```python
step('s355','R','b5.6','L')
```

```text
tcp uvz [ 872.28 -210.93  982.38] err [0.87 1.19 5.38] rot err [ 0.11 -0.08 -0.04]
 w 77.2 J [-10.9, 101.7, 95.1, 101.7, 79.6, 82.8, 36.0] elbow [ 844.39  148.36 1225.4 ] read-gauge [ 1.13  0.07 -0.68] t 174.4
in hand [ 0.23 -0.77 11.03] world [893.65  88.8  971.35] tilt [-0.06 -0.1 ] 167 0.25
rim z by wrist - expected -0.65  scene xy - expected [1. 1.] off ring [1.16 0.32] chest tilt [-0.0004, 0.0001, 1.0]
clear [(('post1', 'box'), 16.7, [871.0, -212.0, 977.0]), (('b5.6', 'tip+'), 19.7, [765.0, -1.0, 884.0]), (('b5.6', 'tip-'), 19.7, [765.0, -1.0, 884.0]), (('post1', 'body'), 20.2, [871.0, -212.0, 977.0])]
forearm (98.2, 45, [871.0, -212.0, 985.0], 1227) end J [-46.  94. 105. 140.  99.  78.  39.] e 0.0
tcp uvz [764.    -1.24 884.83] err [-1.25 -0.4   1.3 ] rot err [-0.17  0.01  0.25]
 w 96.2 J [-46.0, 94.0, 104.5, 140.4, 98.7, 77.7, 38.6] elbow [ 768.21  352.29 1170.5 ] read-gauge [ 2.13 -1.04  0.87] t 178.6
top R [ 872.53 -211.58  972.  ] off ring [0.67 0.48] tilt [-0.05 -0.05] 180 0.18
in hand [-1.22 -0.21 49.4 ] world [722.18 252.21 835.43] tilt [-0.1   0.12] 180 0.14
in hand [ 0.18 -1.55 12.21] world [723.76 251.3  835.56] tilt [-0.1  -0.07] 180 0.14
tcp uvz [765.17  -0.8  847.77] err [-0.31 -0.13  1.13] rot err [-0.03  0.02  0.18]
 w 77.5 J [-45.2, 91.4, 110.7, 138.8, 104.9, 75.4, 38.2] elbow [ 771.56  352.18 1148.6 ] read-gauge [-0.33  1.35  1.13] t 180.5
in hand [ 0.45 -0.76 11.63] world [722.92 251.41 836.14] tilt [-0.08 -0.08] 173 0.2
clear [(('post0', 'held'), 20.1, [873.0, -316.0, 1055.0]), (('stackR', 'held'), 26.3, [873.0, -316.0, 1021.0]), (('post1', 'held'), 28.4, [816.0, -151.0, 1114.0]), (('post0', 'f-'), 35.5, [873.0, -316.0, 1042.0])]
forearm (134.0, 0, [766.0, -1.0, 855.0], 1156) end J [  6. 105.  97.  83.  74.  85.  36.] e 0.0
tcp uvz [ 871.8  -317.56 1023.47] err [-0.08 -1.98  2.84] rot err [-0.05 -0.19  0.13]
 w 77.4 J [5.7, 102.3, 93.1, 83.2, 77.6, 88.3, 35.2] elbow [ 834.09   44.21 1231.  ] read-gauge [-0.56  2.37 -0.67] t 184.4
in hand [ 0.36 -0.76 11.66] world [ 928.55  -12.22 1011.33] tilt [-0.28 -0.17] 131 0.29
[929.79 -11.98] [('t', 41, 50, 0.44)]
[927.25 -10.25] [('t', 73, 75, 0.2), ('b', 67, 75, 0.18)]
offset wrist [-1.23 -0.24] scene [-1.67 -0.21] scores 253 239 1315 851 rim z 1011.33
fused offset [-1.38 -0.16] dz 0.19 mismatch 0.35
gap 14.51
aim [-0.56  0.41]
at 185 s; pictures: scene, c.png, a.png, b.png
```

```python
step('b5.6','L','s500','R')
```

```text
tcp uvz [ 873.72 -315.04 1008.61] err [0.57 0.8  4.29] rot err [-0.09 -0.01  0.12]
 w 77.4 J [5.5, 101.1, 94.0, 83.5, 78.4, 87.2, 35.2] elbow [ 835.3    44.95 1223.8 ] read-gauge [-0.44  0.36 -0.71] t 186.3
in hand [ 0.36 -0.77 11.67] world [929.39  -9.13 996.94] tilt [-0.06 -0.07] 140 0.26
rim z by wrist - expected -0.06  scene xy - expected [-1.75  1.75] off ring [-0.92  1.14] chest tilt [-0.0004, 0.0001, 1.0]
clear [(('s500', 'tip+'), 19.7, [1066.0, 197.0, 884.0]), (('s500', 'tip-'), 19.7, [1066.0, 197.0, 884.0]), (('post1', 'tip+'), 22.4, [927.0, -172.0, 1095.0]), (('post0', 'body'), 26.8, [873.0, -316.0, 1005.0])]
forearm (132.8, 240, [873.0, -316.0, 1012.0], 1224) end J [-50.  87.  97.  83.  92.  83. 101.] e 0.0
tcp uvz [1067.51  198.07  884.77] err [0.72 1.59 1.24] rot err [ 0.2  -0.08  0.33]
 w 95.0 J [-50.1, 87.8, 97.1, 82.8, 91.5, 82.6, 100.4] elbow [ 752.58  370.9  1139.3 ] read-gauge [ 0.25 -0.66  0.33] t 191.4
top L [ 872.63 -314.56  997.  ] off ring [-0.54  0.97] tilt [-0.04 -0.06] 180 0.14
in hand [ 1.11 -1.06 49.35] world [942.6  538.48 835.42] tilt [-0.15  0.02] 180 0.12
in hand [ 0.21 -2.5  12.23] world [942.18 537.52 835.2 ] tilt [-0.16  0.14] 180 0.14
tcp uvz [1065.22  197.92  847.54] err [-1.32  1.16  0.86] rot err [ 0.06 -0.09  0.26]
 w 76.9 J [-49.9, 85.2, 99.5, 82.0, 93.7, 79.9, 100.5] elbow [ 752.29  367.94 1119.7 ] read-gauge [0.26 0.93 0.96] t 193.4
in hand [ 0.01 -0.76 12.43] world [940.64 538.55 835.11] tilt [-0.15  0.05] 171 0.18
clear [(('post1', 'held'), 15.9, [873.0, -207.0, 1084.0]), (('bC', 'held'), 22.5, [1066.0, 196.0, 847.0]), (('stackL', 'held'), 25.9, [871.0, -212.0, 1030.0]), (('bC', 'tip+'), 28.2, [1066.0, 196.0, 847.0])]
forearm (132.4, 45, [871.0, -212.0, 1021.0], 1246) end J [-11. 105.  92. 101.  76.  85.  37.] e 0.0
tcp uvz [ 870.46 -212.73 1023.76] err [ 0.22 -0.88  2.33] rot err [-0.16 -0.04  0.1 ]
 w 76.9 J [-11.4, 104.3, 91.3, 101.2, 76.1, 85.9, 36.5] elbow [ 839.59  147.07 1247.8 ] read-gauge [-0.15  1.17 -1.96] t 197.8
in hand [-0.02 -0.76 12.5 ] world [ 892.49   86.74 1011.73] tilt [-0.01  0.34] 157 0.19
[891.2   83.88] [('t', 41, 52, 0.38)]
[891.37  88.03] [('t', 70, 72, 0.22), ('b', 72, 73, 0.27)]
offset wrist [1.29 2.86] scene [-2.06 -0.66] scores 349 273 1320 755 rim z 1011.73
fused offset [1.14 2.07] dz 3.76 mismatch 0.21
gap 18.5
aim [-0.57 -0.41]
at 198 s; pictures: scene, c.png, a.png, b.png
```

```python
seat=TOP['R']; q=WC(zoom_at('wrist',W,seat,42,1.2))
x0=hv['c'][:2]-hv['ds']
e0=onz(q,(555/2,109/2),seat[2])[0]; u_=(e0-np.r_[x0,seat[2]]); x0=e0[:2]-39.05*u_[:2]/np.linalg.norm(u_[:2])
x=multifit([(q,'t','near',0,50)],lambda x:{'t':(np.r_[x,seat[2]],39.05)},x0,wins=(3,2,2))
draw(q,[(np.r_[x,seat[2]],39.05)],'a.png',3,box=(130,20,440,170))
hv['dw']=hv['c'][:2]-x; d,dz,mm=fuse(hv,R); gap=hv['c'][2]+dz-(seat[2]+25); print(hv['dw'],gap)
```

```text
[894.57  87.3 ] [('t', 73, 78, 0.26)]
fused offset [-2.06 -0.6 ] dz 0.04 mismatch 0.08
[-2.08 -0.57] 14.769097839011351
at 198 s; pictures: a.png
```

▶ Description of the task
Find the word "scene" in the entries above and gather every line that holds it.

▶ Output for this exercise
rim z by wrist - expected -0.65  scene xy - expected [1. 1.] off ring [1.16 0.32] chest tilt [-0.0004, 0.0001, 1.0]
offset wrist [-1.23 -0.24] scene [-1.67 -0.21] scores 253 239 1315 851 rim z 1011.33
at 185 s; pictures: scene, c.png, a.png, b.png
rim z by wrist - expected -0.06  scene xy - expected [-1.75  1.75] off ring [-0.92  1.14] chest tilt [-0.0004, 0.0001, 1.0]
offset wrist [1.29 2.86] scene [-2.06 -0.66] scores 349 273 1320 755 rim z 1011.73
at 198 s; pictures: scene, c.png, a.png, b.png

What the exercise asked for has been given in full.